My First Serodiscordant Relationship a Year Later
Here is what I have learned after a year of being in a serodiscordant relationship…
- I have found the most amazing partner and I love him more and more with each passing day.
- HIV can not be a factor that stops you from searching for and finding love.
- There are going to be challenges, but there are those with any type of relationship.
- People are more understanding, you just have to give them a chance.
- You can keep your partner safe through education.
I will admit, when I first started dating my partner who is HIV negative, I was scared to death. You may remember my post “My First Serodiscordant Relationship” and how I took my partner to see my Infectious Disease Doctor and all that. Here here is what has happened since…
We decided to get a place together in July of 2016. It was a huge adjustment for me especially because I was so used to doing things on my own and having “my” space. We now share an apartment with his brother. My partner and I have together adopted our “daughter” Lulu. Lulu is a three year old Chiwennie who demands on sleeping between us snuggled up under the covers each night.
Still in the back of my mind was the fear of infecting him with HIV if we were to slip up or if something were to happen. It is still something I think about on a regular basis but with the news this year that “undetectable equals uninfectious” has eased some of that burden on my mind. While I know scientific facts back it up, it still has not erased all of the fear from my mind. We have both become better educated and still know that regular testing is the only way of knowing 100%.
He has taught me thought that I am able to still love myself after HIV and that I am worthy of love from others. On February 8th of this year we celebrated our one year anniversary since we made it “official”. A lot has changed in this past year and I am thankful everyday that I have him by my side.
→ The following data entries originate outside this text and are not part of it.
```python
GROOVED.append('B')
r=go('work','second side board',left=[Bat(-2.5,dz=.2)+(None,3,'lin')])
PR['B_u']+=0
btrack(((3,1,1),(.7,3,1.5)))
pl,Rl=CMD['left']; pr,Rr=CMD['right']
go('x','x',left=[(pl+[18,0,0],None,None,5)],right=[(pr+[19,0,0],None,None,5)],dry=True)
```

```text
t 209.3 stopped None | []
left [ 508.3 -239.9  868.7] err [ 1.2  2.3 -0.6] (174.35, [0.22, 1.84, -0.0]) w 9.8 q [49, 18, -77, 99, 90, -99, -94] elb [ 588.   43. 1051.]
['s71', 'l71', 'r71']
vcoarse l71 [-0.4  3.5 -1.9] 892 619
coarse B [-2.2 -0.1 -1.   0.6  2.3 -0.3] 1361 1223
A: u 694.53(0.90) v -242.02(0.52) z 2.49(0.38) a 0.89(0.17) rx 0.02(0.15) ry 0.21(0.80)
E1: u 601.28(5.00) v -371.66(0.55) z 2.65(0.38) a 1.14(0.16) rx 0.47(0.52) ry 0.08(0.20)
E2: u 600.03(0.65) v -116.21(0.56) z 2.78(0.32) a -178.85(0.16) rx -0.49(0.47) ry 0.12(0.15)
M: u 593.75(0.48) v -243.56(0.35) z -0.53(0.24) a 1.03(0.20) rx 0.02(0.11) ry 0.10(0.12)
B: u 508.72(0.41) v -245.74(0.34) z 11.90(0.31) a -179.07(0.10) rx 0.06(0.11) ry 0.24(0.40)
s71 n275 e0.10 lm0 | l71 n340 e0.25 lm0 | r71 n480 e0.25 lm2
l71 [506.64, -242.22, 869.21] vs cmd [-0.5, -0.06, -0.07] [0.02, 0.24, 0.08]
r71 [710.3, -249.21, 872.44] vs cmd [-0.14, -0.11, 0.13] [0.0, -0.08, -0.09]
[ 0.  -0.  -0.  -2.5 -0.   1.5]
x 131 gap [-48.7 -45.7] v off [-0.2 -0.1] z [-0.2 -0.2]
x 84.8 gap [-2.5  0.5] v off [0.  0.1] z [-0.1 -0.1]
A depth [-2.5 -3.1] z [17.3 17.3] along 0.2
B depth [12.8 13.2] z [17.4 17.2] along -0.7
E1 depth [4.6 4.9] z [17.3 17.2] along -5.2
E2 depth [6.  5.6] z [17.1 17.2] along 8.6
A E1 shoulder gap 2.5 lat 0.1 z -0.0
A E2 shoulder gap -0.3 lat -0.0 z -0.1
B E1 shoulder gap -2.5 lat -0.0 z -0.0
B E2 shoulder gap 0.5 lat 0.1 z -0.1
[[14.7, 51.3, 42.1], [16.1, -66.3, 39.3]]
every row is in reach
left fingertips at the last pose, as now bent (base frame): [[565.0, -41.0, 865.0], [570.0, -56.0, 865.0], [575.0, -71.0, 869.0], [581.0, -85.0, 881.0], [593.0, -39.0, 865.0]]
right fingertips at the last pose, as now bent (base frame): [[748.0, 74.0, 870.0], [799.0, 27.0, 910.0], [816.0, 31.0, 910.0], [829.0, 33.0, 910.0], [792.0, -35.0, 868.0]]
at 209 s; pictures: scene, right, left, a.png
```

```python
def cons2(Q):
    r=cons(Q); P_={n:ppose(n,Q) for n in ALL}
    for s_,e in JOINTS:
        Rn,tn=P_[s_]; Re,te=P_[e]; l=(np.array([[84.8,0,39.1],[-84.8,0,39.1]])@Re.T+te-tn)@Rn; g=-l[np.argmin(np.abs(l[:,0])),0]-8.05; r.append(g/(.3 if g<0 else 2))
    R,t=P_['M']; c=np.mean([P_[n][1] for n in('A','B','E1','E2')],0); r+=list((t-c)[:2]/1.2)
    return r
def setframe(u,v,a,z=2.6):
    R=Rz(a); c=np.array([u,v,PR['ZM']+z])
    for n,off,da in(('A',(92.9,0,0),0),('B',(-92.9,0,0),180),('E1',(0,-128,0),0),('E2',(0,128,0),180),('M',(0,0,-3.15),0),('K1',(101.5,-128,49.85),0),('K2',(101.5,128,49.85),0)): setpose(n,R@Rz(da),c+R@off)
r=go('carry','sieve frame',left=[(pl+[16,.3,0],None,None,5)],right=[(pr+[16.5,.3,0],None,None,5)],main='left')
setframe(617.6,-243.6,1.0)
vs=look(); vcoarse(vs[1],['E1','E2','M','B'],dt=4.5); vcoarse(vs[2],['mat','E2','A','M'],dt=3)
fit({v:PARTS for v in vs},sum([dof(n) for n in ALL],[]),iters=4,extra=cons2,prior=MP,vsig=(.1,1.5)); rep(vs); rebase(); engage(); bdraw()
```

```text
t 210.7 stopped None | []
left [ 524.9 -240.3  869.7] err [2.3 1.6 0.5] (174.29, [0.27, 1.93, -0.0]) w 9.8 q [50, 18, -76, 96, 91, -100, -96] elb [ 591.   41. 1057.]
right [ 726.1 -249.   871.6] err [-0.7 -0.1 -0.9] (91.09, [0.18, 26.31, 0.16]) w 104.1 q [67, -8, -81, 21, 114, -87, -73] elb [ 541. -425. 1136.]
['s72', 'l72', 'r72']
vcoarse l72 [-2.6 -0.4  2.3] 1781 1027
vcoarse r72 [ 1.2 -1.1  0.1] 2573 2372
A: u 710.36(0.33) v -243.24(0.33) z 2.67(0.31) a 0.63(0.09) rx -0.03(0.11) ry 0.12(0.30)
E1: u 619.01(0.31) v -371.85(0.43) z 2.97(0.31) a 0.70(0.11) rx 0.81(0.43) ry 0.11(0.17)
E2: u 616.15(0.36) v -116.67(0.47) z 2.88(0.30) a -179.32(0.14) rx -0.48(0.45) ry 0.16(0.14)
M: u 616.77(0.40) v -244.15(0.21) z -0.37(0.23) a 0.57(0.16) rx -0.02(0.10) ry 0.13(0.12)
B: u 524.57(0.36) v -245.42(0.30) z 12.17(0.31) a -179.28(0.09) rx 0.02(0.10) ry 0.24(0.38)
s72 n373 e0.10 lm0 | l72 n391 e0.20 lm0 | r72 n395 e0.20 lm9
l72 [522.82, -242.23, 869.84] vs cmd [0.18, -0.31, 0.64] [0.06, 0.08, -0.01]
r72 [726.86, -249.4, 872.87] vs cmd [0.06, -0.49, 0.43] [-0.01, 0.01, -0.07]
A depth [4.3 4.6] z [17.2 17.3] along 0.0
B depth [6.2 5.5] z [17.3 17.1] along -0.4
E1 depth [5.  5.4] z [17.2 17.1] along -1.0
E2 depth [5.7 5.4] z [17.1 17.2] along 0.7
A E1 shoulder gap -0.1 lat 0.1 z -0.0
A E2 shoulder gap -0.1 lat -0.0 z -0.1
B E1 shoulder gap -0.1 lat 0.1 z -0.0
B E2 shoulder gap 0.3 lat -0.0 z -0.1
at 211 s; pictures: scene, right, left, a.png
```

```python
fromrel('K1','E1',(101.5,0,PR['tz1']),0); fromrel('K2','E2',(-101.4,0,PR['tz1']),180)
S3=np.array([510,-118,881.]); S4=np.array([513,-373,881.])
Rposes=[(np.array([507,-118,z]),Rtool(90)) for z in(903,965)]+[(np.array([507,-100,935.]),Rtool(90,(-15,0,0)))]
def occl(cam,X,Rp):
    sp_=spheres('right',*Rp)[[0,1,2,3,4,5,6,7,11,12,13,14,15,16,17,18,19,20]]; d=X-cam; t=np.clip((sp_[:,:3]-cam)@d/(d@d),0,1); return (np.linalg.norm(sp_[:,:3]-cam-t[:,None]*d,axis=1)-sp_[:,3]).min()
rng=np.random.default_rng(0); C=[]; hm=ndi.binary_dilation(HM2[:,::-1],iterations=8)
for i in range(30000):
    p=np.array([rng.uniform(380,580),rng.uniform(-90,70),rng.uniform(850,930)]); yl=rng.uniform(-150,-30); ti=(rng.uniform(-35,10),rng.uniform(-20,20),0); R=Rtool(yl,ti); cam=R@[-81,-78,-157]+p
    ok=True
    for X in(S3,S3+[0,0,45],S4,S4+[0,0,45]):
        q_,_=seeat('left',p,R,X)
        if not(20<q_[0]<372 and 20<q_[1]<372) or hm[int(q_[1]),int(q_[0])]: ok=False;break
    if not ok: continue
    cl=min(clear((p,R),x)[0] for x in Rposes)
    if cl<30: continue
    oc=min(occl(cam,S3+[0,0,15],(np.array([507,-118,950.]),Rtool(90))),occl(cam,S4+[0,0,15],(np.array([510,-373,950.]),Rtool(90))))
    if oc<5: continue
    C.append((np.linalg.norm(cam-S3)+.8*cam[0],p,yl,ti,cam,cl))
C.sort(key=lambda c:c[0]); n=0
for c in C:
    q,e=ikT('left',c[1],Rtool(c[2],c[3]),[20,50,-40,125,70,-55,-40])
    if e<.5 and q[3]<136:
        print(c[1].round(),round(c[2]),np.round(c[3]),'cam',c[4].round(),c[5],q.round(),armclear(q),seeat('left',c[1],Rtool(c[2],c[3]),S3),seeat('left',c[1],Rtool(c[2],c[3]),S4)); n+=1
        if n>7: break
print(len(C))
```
A big challenge for me after we started dating was how to introduce him to my parents and the rest of my family. I had never brought a guy home before and this worried me to death because I was raised in a typical southern household. His parents were more than accepting and actually love me (at least I think so). Well bringing him home, I introduced him to my mom first and she was a little taken back but soon warmed up. My father was a different story. I started bringing him over more and more and finally I guess my dad put two and two together lol. It was still kind of awkward but my family has warmed up and now thinks of him as part of the family. Last to know was my Nana who has supported me since I told her my HIV status but I was still scared to death to tell her. I finally called her one night after we had been living together and told her. She point blank said “I may not understand it, but if you are happy, than I am happy”. That was all it took. We split the holidays up between our two families and I will say mine has made a point of wanting to include him.
While a year long relationship may not seem that important to many but for me this is a huge milestone being that I never thought I would actually find someone who could love me and see beyond my HIV status. I can truly say that I am blessed beyond belief and happier than I have been in a very long time.
Thank you my love for all that you do and being the most amazing man I’ve ever met. I am blessed that I have you in my life and I can not wait to see what the future has in store for us.